ICANN Ombudsman Blog Creating Dialogue Affirming Fairness

July 30, 2012

ATRT Recommendations-Part 24 Office of the Ombudsman

Filed under: Uncategorized — Chris LaHatte @ 9:29 pm

ATRT Recommendations Part 24 Office of the Ombudsman

At the Costa Rica meeting, I discussed with the board the implementation of the recommendations in relation to the office of the ombudsman. There were three issues which were of importance in my report at that meeting.

  1. Form a new more formal relationship with the Board through the BGC.
  2. Prepare a statement about the framework and the intent to review in the future.
  3. Prepare a comparison to check the present operations with similar institutions, by way of a checklist .
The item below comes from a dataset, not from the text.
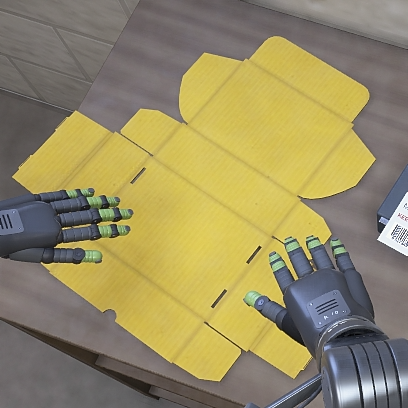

The first of these was completed by the resolution passed on Saturday by the Board, and I have a meeting scheduled. Because the resolution was only passed a few days ago, it has been difficult to schedule a meeting in Prague, but now that the resolution is in place a regular schedule slot will be allocated at each meeting.
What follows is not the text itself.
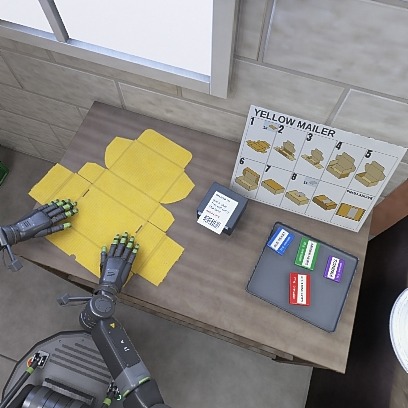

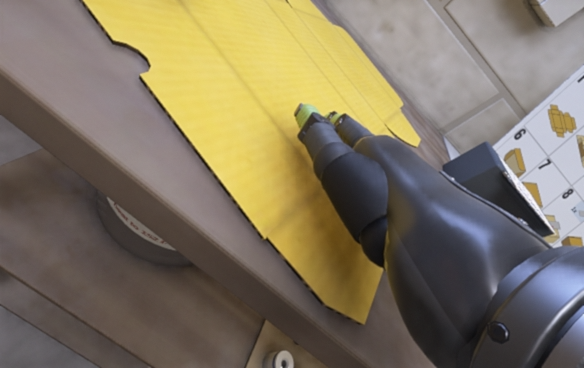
I have prepared a more detailed position paper about the framework and review presented to the meeting at Costa Rica. In summary I said that there have been no significant changes which in my view justify such a review. I think it is premature and that if there is a strong feeling that the framework is inadequate then this would have been manifested in reaction to the way the office of the ombudsman operates. While it is important to review such documents, perhaps this should be in some years.
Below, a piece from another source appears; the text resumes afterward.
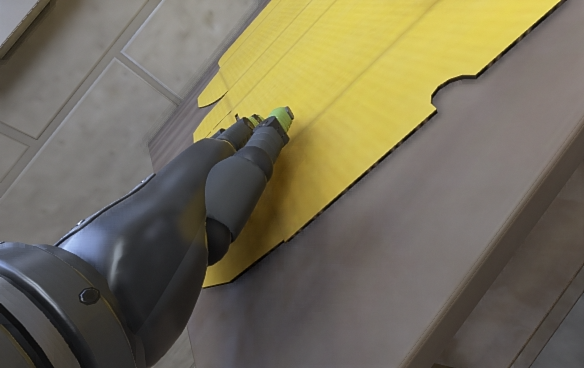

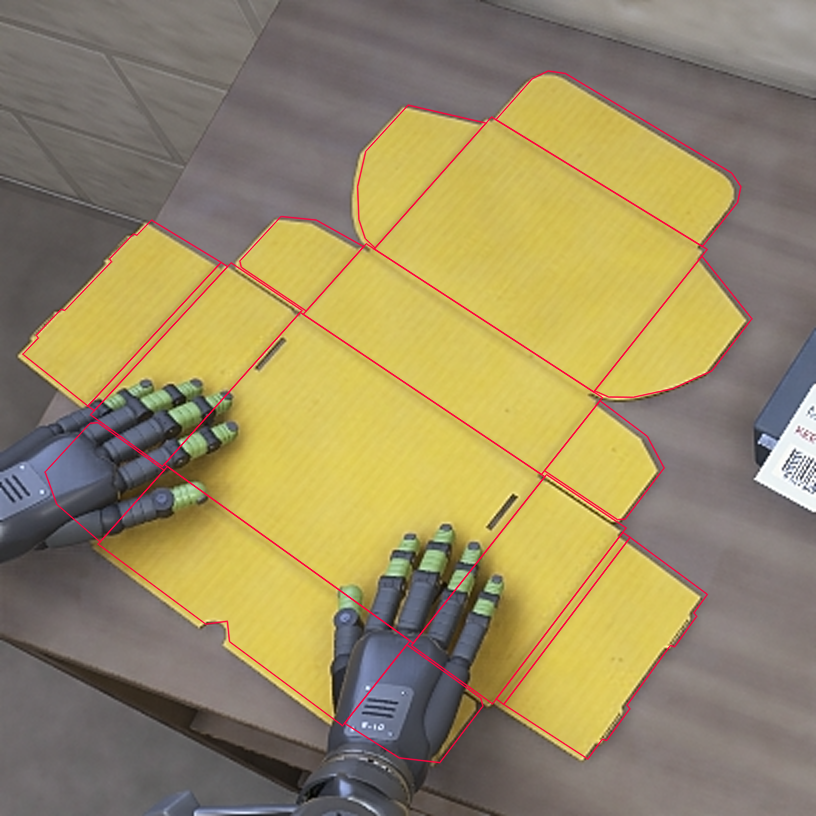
The last issue was to prepare a comparison to ensure that the office of the ombudsman is maintaining international standards.

 

At the Costa Rica meeting I had suggested that it would be necessary to research this matter further, and that I hoped to report the results of such research at either the Prague or the Toronto meetings.

I have now had two excellent opportunities to engage in peer-to-peer discussions about different opportunities and comparison of metrics. I am still considering the material received at both the conference and the training session, and the application to the ombudsman practice at ICANN. I have some preliminary views `on two areas where I think some development is needed. The first of these is in a protocol for dealing with complaints about the ombudsman, and the second is the length of the term of appointment. The first of these is relatively noncontroversial, and is a process in place in most offices. The reason given for longer terms, is that it does ensure the independence of the office across a changing board. Before making a detailed recommendation on this issue I would prefer to have some more detailed analysis and evidence. However I do intend developing a protocol for complaints. I expect that I will have something for the board to consider, but not until after the Prague meeting.

 

I also received a very valuable training on handling complaints by unreasonable complainants. The New South Wales ombudsman Bruce Barbour has developed a sophisticated training module, which he presented at the Hong Kong training course I attended. There are many useful ideas. I have already had use of the material in considering a complaint.

 

The other issue which impinges on compliance with international standards is the case management system. The system I have inherited has some IT issues identified by the Director of IT.       The primary issue is that the software is a somewhat outdated, and has had some security issues. Confidentiality is a key element for any ombudsman, and security issues are therefore critical. The system is secure at present with the use of some metaphorical bandages. I am however actively developing a new case management system and I am at this stage of asking the developer to scope and quote. This will not be a new case management system, but an existing developed system used for similar organisations.

 

Recommendations

 

  1. It would be good practice to consider setting up a mechanism for complaints against the ombudsman. Offices of the ombudsman around the world do have such systems. Fortunately, while there has been some vigorous correspondence from time to time, I have been spared such a complaint, but good international practice would require a policy in place. I will draft such a policy for consideration by the board.

 

  1. I will continue to develop relationships with other ombudsman and training courses and conferences, to enable me to get the comparison required by the board to ensure that the ICANN ombudsman maintains appropriate international standards.

 

  1. With the development of my new case management system, I intend incorporating some of the ideas, particularly from the Hong Kong training session in relation to efficient case management.

 

 

 

Recent Article from My post Graduate School

Filed under: Uncategorized — Chris LaHatte @ 2:50 am

Its nice to be noticed

https://alumnionline.massey.ac.nz/NetCommunity/SSLPage.aspx?pid=571

A short article on my dispute resolution career

July 11, 2012

NetHui 2012

Filed under: Uncategorized — Chris LaHatte @ 3:52 pm

Between 11 and 13 July I am attending NetHui 2012, a grassroots conference organised by InternetNZ, welcome to all comers. ICANN meetings tend to be about high-end policy issues but it is fascinating to attend a conference which is about,  and for the actual internet users. After all, this is what we are trying to encourage by setting up the safe and secure and neutral network, as administered in part by ICANN. It is important to remember why we have ICANN, and why we need to meet with the users at the grassroots. The link for the conference is at http://nethui.org.nz/

New Zealanders have been very active in Internet policy making over many years. I think I could say with some pride in my fellow New Zealanders that we contribute well beyond our numbers. I am relatively new of course, and recognise the pioneers like Frank March and Keith Davidson, as well as the Internet NZ chief executive Vikram Kumar, and many others, who I hope will forgive me by not specifically mentioning them.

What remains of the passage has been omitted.